I didn’t go out intentionally to sleep with him. He was flirting and tried it on and yes I didn’t say no. Obviously we all know the sad reason why and that’s because for some reason I feel I love him and don’t want to lose him / my family unit. It scares me thinking of being with someone else and I seem to forget all the bad and look back with rose tinted glasses. I hate he seems to have his happily ever after saying he’s found his soul mate and I’m left with all the bills and all responsibilities for the kids and panic attacks at night and anxiety and he seems happy.
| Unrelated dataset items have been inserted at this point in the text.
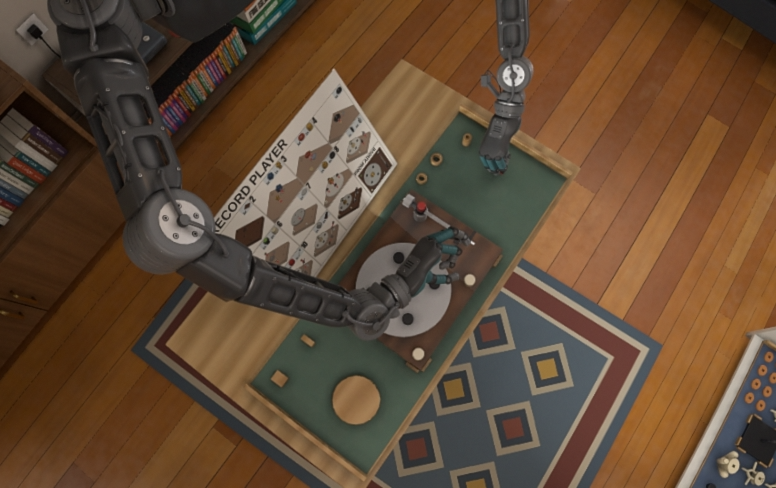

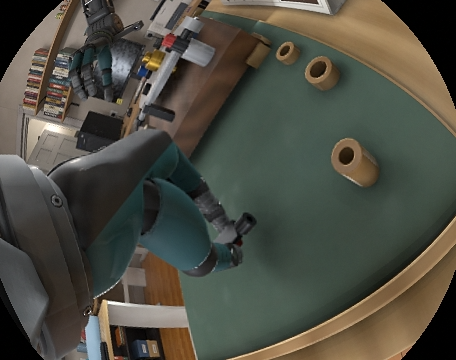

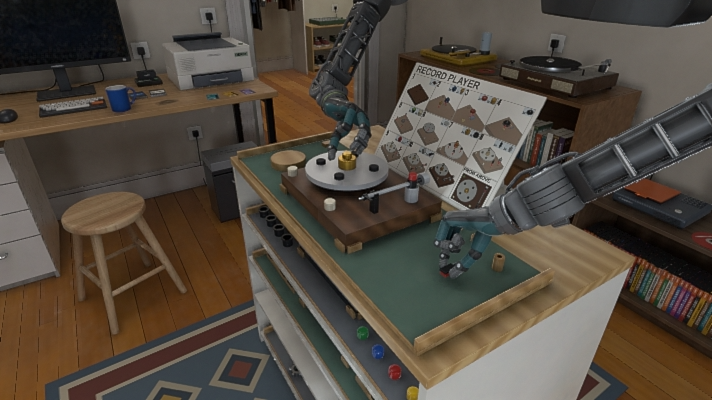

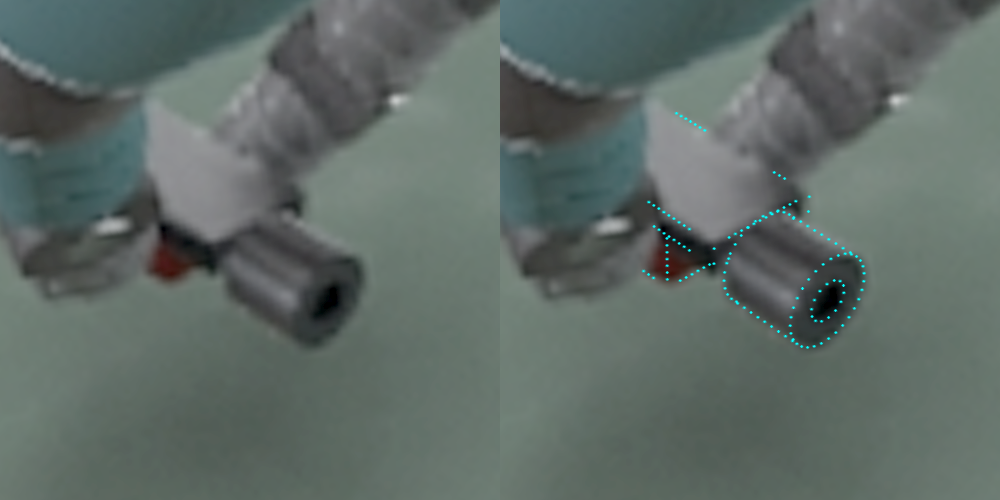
Feels so unjust and unfair and I guess that’s why I do wish they’d split up. But at the same time I want him to see on his own what I should mean to him and I want him to finally appreciate and love me but I guess I never felt loved for 14 years. He lies and twists so much stuff. He blames everything on me. He says he wants me to move and asks why I haven’t yet? Forgetting he doesn’t leave me alone! I don’t text or call him and when I stop all contact he tries everything to regain it and uses the kids as an excuse. He drunk called me at 10pm the other Saturday after 9 days of no contact and me not picking up his calls. I picked up as it was withheld number and it was him. He tried saying he was calling about the kids.
He’s always asking if I have a date or seeing anyone and asks what I’ve done with other people etc. His gf has been told before what he’s like but she’s just as blind as I’ve vern and believes his lies and thinks I’m the crazy ex.
I just don’t know how to finally break free when we have kids and I still have feelings. I do feel lost without him and totally alone

OP posts:
Charlie09 · 17/02/2019 13:38

Sandyyk I did that before to get him to stop and he did for about a week and then refused to accept my boundaries I had even put in writing to him! His mood changes every day.. one day he’s totally in love with her and the next he’s bugging me like he can’t let me go. I think he had real issues too which is also the problem as I care I feel bad and keep thinking he’ll change and I can help

OP posts:
Tennesseewhiskey · 17/02/2019 13:39

Many of us have been abusive relationships. It's so hard.

But the only person who can break the cycle.....is you. Get the help you need, do whatever it takes. He is awful. Awful.

But all this drama you are involved with is not good for you or your kids. Forget her and do what it takes to break free of him.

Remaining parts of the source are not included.